Viewpoint: The Stopping Power of Hot Nuclear Matter

  • Cristina Manuel, Instituto de Ciencias del Espacio (IEEC/CSIC), Campus of Universidad Autonoma de Barcelona, E-08193 Bellaterra (Barcelona), Spain
Physics 7, 97
LHC experiments show that the quark-gluon plasma stops jets made of light and heavy quarks equally well, offering insights into a state of matter thought to have existed in the early Universe.
Figure 1: (Top) When two high-energy protons collide, the partons that compose them (here only quarks are depicted in green, red, and blue) can hit each other. Some of these partons (pink balls) can fly away and “hadronize,” forming directional jets of energetic hadrons (white balls). (Bottom) Proton-proton collisions can also occur in the early stages of heavy-ion collisions. In this case the produced jets propagate in a dense quark-gluon-plasma (QGP) fireball. Because of momentum conservation, at least two jets are always generated, traveling in opposite directions. Often, one of the two jets is extinguished, or “quenched.”(Top) When two high-energy protons collide, the partons that compose them (here only quarks are depicted in green, red, and blue) can hit each other. Some of these partons (pink balls) can fly away and “hadronize,” forming directional jets of energet... Show more

When a bullet is shot into a dense substance, it is stopped after traversing a characteristic distance. By determining the stopping power of the material and analyzing how the energy of the projectile is transferred to the medium, one can gather important information on the projectile, the medium, and their interactions. Some of the most complex experiments carried out at large particle-accelerator facilities around the world do essentially the same thing: The projectiles are made of jets of hadrons (subatomic particles made of quarks and gluons) and the propagating medium is a small, extremely hot fireball, which is not much larger than the nucleus of a heavy atom and falls apart in less than 10-21 seconds. This fireball, created by colliding heavy ions at high energies, goes through a phase called quark-gluon plasma (QGP) (a state of matter in which quarks and gluons are liberated from the hadrons), while the jets of hadrons are naturally formed in the initial stages of the heavy-ion collisions. The Compact Muon Solenoid (CMS) Collaboration at the Large Hadron Collider (LHC) has now studied how jets made up of hadrons containing a specific type of quarks (bottom quarks) are stopped or “quenched” in these peculiar QGP fireballs. The results—similar to those obtained in earlier experiments on jets made of lighter quarks—suggest that, under similar conditions, quenching occurs in the same way for jets of quarks with different masses [1].

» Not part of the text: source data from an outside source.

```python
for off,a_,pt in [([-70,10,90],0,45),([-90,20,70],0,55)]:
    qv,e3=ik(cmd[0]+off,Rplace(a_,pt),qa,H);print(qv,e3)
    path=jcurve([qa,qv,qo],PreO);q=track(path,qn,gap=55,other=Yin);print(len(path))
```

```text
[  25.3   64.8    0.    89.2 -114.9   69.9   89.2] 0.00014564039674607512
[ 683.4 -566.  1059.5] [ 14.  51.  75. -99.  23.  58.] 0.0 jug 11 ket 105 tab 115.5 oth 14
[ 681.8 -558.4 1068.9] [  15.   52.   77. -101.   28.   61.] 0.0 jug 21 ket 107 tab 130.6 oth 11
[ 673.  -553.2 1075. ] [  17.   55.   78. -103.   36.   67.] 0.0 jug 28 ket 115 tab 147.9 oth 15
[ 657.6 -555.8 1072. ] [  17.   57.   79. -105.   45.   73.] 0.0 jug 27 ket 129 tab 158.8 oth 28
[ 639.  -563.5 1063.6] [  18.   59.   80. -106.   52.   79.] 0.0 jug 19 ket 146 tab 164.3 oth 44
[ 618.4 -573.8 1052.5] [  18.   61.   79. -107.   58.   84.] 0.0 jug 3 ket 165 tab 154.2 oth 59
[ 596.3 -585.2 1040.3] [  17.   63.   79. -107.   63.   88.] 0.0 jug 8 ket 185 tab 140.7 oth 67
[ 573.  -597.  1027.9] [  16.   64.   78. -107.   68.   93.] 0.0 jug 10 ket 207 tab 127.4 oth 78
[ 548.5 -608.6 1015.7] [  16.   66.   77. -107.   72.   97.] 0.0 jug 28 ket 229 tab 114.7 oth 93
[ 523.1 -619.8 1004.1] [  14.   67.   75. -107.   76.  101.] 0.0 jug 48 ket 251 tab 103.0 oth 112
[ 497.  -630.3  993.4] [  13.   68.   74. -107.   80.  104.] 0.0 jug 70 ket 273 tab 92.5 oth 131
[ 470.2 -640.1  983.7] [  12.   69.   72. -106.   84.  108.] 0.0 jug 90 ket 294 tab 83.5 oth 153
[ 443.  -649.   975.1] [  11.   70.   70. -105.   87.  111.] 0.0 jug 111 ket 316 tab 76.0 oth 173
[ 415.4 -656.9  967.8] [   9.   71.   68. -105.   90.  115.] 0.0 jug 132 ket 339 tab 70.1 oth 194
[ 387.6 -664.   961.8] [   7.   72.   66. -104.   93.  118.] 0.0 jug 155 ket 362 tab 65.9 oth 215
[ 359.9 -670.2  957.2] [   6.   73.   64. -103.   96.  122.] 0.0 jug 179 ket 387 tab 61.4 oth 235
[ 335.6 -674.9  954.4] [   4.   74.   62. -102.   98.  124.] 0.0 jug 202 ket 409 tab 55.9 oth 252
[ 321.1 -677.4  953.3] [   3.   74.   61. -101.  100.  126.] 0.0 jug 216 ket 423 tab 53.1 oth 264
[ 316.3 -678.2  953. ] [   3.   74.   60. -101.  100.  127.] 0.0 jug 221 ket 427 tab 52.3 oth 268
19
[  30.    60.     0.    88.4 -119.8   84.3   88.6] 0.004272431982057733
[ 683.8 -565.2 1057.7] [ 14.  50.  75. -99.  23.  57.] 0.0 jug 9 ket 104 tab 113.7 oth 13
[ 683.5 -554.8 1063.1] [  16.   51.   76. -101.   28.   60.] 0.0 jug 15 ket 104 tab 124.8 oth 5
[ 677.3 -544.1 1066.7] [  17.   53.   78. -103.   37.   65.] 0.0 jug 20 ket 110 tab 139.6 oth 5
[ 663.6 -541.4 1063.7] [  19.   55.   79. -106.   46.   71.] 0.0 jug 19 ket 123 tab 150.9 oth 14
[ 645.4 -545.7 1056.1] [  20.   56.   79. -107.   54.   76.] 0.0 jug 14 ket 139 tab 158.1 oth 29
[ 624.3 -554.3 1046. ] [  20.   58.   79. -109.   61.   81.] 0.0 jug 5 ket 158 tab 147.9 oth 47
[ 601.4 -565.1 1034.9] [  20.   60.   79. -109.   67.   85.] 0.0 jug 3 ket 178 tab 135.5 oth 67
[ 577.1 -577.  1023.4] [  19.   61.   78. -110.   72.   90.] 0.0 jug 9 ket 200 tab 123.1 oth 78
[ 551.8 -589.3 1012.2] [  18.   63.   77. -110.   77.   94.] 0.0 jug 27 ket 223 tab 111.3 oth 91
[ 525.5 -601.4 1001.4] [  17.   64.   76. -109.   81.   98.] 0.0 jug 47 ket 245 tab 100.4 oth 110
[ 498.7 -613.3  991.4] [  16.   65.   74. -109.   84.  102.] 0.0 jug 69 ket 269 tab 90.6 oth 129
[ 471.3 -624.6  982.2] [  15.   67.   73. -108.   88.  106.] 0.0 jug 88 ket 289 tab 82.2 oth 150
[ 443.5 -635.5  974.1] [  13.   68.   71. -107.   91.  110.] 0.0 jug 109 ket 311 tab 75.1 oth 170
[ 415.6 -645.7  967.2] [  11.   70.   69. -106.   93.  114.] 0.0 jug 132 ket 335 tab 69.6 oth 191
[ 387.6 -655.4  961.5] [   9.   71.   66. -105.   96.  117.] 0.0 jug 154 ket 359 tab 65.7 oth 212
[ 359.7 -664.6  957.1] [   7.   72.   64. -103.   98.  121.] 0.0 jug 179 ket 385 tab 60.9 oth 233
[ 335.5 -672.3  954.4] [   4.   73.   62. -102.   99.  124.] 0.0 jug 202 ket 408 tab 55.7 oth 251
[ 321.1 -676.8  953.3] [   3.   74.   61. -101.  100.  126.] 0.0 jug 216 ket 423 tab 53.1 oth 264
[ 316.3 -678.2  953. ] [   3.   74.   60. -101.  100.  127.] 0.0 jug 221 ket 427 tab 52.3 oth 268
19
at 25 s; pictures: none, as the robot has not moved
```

Observing how jets made of different particle types are quenched in the QGP might help reveal the fundamental properties of this hard-to-probe state of matter, believed to have existed in the very early Universe mere millionths of a second after the big bang. The Universe was in a QGP phase—so hot that that the protons and neutrons that would later make up atomic nuclei were still melted in their constituents: quarks and gluons. Nowadays, the temperature and density conditions needed to reach the QGP phase of matter can be recreated in terrestrial particle accelerators [such as at CERN and at the RHIC (Relativistic Heavy Ion Collider) accelerator of the Brookhaven National Laboratory] by smashing together heavy ions, like gold or lead, at ultrarelativistic velocities, reaching temperatures several hundreds of thousand times higher than those found at the center of the Sun.

In these experiments, the heavy ions collide and their hundreds of protons and neutrons melt into a QGP fireball, which then expands and cools down. The individual quarks and gluons then recombine to form a different set of hadronic particles, such as protons, neutrons, pions, kaons, etc. The particles in this collision debris fly apart in all directions and are captured by the laboratory’s particle detectors. The collected data can then be used to infer the properties of the QGP fireball formed in the initial stages of the collision.

When two individual protons collide at high energies in vacuum, the partons that compose them (parton is the generic name given to the constituents of the nucleons: quarks and gluons) can hit each other. In some of these collisions, a large amount of energy is transferred to those partons, which fly away with high momentum from the collision axis. Later, the partons “hadronize,” i.e., they form localized, directional sprays of energetic hadrons called jets (see Fig 1, top). These processes are well understood within quantum chromodynamics (QCD), the theory describing strong nuclear interactions.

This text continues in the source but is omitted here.